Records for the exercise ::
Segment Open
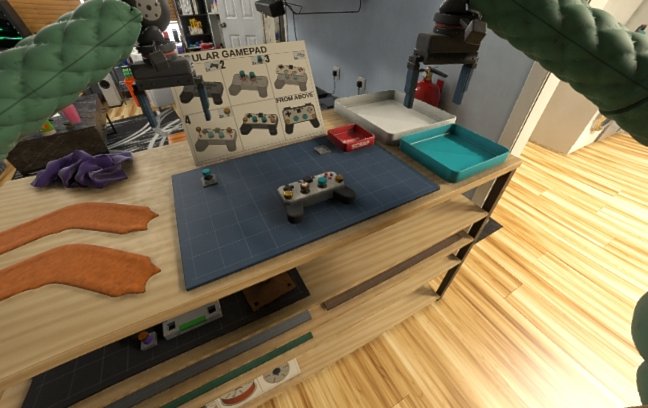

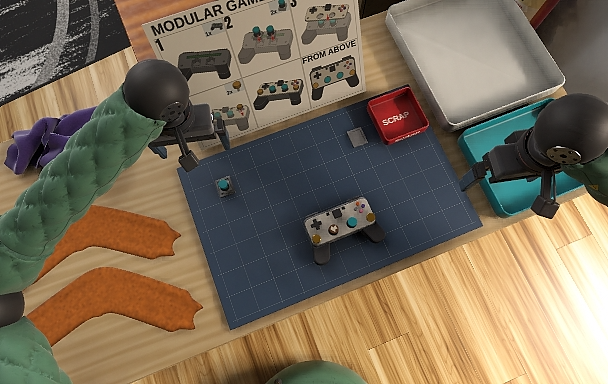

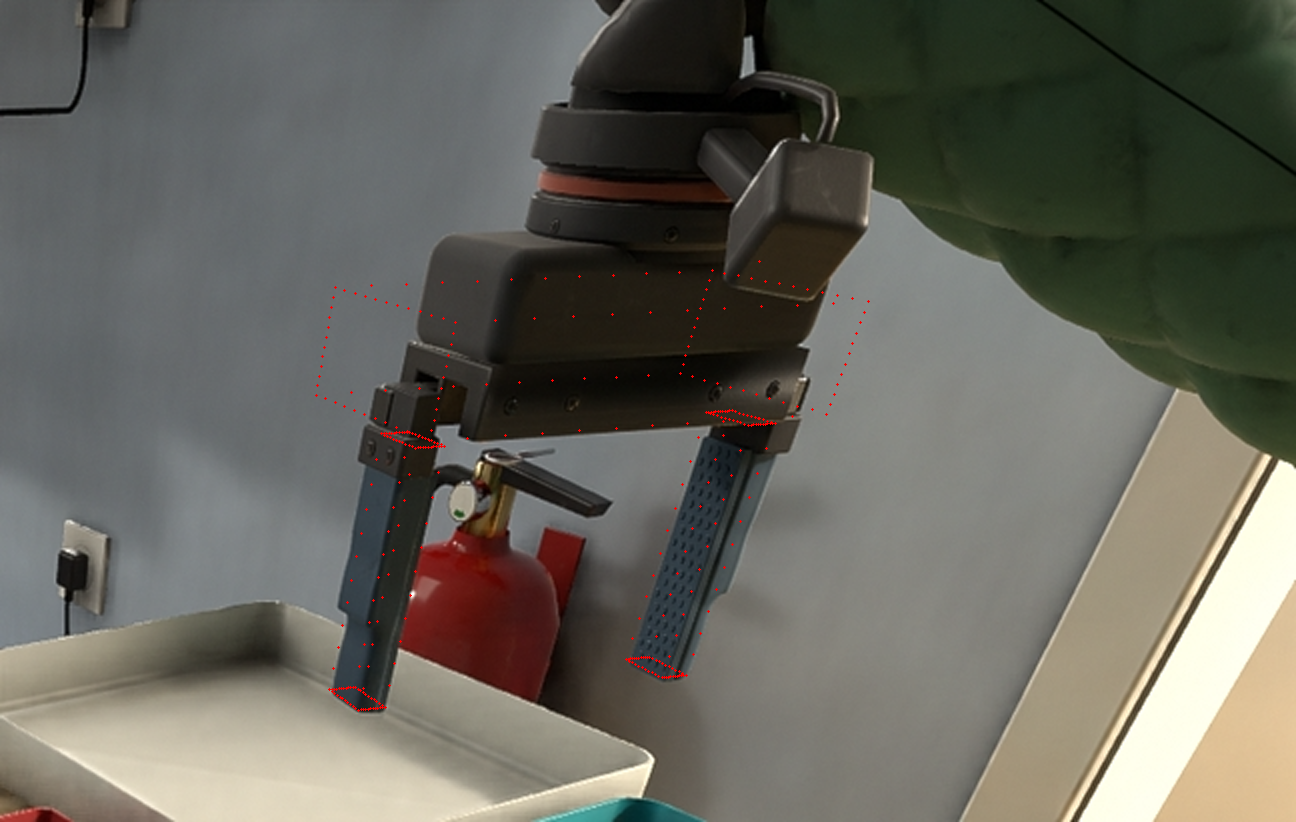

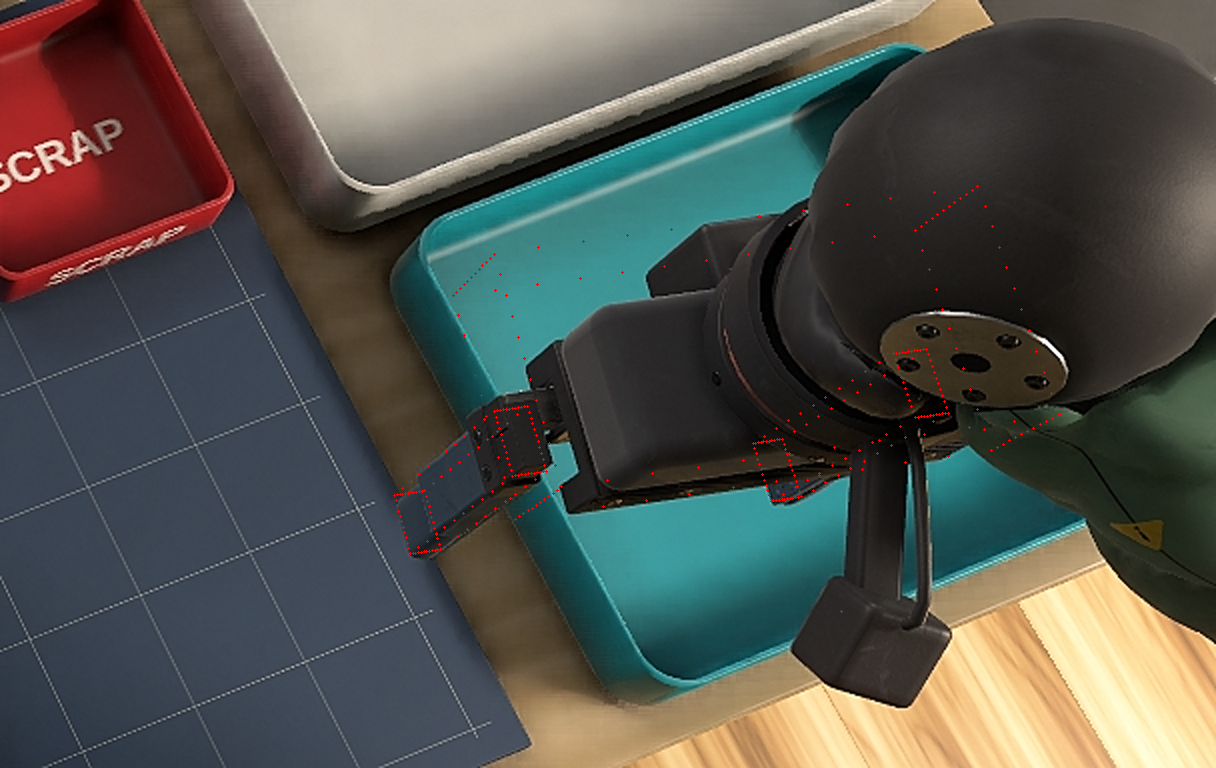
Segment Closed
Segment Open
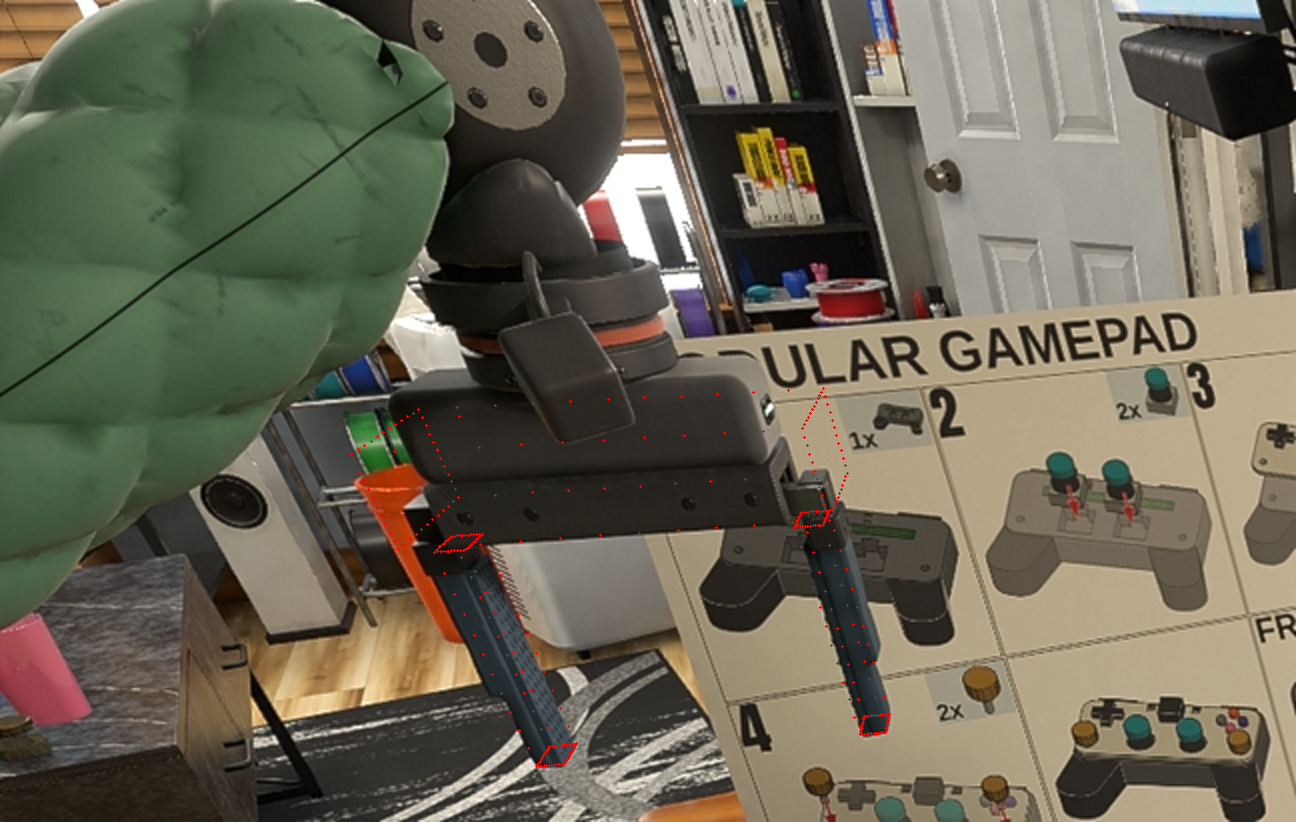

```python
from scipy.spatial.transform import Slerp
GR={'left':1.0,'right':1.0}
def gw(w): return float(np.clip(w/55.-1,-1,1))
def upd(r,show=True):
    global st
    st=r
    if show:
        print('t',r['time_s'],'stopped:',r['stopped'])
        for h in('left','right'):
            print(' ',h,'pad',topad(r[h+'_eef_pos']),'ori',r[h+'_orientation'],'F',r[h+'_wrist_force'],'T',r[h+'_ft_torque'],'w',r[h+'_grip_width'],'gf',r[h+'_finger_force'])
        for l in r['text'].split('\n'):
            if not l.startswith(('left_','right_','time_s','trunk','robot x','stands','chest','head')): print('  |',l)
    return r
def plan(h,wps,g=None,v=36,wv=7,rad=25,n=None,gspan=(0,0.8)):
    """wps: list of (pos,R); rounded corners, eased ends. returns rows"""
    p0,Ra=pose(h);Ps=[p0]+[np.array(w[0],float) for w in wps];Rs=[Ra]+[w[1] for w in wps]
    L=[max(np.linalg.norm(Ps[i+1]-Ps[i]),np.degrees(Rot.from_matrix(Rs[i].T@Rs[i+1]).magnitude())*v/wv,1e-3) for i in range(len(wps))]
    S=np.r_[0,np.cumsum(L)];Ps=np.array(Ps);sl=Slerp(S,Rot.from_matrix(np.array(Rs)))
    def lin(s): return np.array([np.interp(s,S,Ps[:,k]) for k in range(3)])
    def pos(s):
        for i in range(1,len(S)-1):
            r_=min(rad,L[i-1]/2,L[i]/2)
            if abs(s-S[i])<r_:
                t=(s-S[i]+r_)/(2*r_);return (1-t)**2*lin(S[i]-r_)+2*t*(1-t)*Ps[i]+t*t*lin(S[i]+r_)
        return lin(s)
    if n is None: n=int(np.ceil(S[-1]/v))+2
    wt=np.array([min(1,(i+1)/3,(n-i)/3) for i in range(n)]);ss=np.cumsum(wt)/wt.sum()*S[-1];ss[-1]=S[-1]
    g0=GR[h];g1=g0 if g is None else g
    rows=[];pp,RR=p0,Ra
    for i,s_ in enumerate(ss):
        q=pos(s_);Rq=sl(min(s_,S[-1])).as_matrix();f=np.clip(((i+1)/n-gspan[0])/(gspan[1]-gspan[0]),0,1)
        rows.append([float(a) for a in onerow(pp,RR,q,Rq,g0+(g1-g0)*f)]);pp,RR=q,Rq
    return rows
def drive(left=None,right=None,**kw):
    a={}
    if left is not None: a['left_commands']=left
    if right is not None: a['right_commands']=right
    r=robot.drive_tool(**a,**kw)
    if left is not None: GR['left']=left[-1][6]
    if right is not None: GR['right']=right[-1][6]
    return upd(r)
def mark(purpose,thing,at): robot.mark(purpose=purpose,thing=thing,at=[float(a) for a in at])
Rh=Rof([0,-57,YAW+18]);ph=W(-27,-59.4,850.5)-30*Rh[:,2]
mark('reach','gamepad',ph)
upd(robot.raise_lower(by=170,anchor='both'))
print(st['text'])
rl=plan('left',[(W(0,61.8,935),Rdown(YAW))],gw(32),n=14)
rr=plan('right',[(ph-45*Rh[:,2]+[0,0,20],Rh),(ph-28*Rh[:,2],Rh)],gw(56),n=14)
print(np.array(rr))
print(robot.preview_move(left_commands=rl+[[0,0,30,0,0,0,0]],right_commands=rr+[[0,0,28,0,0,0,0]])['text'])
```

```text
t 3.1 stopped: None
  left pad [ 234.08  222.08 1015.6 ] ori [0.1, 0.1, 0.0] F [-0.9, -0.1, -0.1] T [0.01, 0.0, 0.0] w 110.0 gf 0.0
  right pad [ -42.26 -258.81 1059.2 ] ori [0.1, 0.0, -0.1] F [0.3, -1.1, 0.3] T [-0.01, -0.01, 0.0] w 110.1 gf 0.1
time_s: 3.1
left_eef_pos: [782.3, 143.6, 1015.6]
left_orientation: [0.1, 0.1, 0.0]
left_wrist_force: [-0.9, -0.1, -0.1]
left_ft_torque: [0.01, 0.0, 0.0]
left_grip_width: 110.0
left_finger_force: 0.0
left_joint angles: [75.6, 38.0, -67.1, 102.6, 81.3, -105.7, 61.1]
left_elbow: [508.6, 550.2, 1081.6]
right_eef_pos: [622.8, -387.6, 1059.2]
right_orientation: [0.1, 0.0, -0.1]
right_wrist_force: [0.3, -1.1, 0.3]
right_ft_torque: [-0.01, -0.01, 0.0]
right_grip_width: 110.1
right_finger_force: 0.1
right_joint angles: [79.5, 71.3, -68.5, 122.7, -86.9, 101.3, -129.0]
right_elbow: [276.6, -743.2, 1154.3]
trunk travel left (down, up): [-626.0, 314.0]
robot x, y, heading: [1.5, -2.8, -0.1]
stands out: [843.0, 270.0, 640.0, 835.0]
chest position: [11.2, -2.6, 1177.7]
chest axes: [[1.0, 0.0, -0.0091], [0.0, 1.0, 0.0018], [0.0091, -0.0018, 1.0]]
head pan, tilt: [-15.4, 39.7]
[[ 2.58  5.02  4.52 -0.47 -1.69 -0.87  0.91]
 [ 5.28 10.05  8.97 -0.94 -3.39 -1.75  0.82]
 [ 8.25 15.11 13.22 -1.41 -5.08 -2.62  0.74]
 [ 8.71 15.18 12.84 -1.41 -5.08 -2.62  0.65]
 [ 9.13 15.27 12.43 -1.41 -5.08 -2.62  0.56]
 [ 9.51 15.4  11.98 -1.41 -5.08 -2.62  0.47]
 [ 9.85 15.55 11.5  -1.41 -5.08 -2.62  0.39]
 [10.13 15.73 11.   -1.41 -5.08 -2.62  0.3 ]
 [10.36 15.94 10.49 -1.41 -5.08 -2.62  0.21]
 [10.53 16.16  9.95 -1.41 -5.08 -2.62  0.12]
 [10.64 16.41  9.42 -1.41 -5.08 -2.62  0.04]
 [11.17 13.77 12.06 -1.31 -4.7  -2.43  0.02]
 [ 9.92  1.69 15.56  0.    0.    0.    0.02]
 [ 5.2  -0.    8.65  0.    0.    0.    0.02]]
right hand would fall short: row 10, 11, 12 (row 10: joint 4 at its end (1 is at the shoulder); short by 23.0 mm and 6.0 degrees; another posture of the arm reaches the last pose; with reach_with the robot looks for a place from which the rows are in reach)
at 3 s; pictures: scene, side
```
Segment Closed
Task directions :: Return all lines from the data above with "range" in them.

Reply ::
    L=[max(np.linalg.norm(Ps[i+1]-Ps[i]),np.degrees(Rot.from_matrix(Rs[i].T@Rs[i+1]).magnitude())*v/wv,1e-3) for i in range(len(wps))]
    def lin(s): return np.array([np.interp(s,S,Ps[:,k]) for k in range(3)])
        for i in range(1,len(S)-1):
    wt=np.array([min(1,(i+1)/3,(n-i)/3) for i in range(n)]);ss=np.cumsum(wt)/wt.sum()*S[-1];ss[-1]=S[-1]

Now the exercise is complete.